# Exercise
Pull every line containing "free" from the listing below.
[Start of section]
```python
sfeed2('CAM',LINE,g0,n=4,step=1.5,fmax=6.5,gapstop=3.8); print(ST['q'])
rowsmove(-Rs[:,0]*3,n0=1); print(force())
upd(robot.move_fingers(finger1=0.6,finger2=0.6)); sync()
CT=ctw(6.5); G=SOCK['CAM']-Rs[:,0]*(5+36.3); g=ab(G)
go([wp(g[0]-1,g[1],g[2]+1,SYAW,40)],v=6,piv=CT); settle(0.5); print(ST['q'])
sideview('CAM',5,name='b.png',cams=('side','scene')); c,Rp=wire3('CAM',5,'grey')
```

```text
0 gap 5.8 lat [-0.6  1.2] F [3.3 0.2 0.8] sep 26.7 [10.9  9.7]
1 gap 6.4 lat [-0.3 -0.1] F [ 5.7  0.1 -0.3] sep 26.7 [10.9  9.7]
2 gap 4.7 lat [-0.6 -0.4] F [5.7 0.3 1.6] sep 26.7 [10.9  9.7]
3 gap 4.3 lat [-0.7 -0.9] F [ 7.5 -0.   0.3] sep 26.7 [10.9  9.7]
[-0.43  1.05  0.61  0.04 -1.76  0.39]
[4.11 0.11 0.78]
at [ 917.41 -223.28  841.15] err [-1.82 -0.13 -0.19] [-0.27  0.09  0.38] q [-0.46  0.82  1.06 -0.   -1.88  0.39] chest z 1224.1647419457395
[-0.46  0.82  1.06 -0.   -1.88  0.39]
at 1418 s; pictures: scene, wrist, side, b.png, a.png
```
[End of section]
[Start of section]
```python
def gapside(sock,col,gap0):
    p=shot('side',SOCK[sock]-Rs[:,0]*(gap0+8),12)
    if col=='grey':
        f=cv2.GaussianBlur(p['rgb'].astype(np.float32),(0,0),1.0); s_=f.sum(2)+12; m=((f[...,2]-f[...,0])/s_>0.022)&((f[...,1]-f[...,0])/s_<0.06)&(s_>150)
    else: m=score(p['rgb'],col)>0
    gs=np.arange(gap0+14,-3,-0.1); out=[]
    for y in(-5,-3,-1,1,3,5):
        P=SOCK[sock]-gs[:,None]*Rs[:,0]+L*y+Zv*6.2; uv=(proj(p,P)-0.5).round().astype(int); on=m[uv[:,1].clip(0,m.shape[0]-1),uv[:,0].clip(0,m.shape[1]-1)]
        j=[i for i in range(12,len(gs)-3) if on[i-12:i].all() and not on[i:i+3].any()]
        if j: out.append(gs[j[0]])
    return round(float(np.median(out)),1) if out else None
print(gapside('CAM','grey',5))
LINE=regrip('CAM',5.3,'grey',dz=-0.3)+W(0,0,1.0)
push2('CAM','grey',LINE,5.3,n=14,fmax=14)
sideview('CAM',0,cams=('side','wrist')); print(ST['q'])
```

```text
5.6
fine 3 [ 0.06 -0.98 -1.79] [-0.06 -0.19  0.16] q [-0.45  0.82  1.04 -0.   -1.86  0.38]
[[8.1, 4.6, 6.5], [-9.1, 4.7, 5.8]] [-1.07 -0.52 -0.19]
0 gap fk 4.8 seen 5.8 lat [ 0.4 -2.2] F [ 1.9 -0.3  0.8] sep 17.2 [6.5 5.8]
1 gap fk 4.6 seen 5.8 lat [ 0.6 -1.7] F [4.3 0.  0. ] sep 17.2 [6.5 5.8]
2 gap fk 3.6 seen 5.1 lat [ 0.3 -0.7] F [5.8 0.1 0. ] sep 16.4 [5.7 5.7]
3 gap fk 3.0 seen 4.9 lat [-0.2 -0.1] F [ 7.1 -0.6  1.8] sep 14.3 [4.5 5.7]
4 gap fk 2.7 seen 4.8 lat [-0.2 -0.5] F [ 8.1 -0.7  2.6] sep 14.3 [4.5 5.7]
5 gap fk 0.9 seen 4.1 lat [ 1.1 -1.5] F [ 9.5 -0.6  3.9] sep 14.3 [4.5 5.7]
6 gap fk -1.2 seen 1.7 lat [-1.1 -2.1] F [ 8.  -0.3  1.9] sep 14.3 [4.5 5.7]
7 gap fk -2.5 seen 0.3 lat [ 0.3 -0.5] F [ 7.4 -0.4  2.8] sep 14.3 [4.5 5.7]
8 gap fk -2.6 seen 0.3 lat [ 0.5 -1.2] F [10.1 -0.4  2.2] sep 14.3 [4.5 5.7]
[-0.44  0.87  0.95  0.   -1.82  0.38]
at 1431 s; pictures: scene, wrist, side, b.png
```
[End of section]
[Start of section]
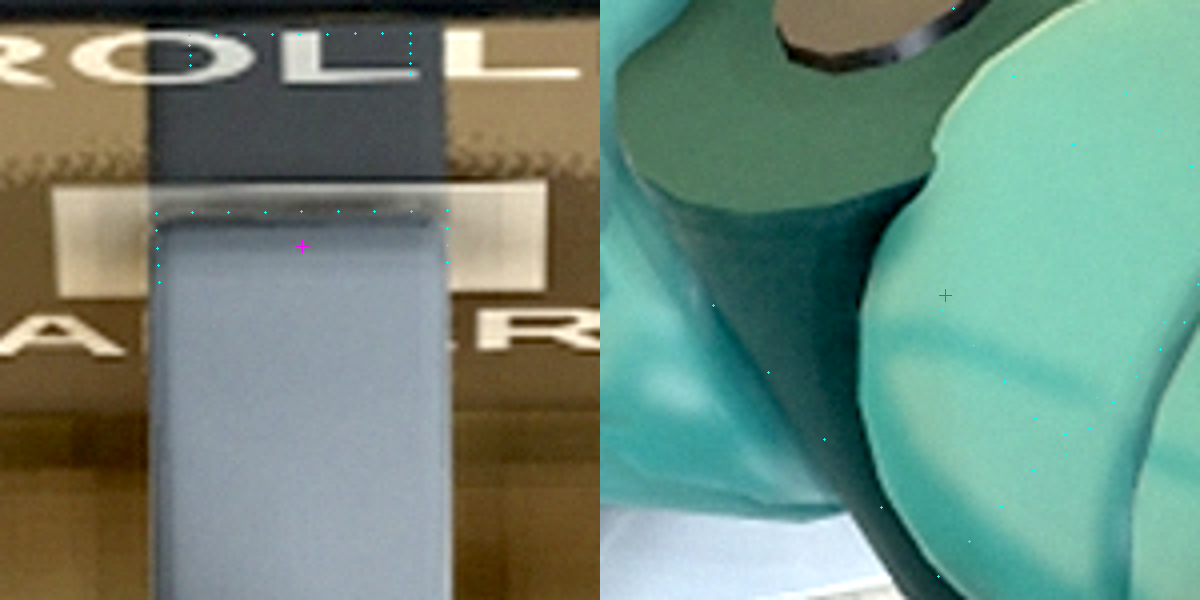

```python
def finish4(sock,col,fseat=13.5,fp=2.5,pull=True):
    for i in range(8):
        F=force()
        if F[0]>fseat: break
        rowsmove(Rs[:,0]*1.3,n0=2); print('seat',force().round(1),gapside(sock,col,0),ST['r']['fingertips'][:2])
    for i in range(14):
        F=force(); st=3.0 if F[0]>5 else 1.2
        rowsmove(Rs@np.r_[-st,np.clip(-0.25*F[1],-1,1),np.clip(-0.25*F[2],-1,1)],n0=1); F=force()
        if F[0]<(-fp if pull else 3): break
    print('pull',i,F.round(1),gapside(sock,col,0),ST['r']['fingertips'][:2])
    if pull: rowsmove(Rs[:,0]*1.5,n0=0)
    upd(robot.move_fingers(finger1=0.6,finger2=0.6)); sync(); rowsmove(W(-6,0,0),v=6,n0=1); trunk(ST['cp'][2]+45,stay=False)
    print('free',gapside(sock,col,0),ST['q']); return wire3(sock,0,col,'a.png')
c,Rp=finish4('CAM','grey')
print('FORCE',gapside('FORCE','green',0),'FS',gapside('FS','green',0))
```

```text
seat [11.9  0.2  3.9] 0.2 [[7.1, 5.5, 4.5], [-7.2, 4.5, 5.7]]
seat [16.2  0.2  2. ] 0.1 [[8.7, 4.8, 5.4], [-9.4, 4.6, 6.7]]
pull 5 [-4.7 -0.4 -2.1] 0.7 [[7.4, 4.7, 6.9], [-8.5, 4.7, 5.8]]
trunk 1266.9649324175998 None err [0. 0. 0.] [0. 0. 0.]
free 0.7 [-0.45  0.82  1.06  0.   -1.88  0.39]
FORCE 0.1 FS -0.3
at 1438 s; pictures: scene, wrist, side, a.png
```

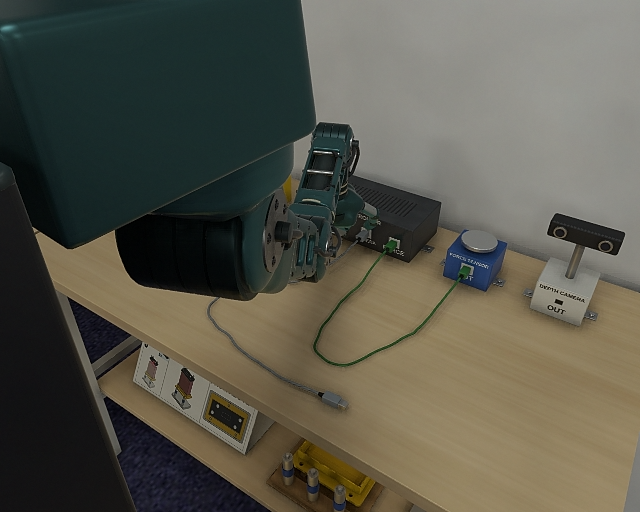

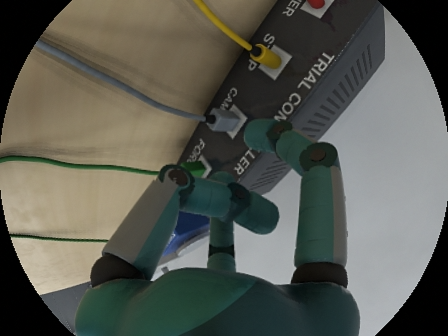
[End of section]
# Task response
    print('free',gapside(sock,col,0),ST['q']); return wire3(sock,0,col,'a.png')
free 0.7 [-0.45  0.82  1.06  0.   -1.88  0.39]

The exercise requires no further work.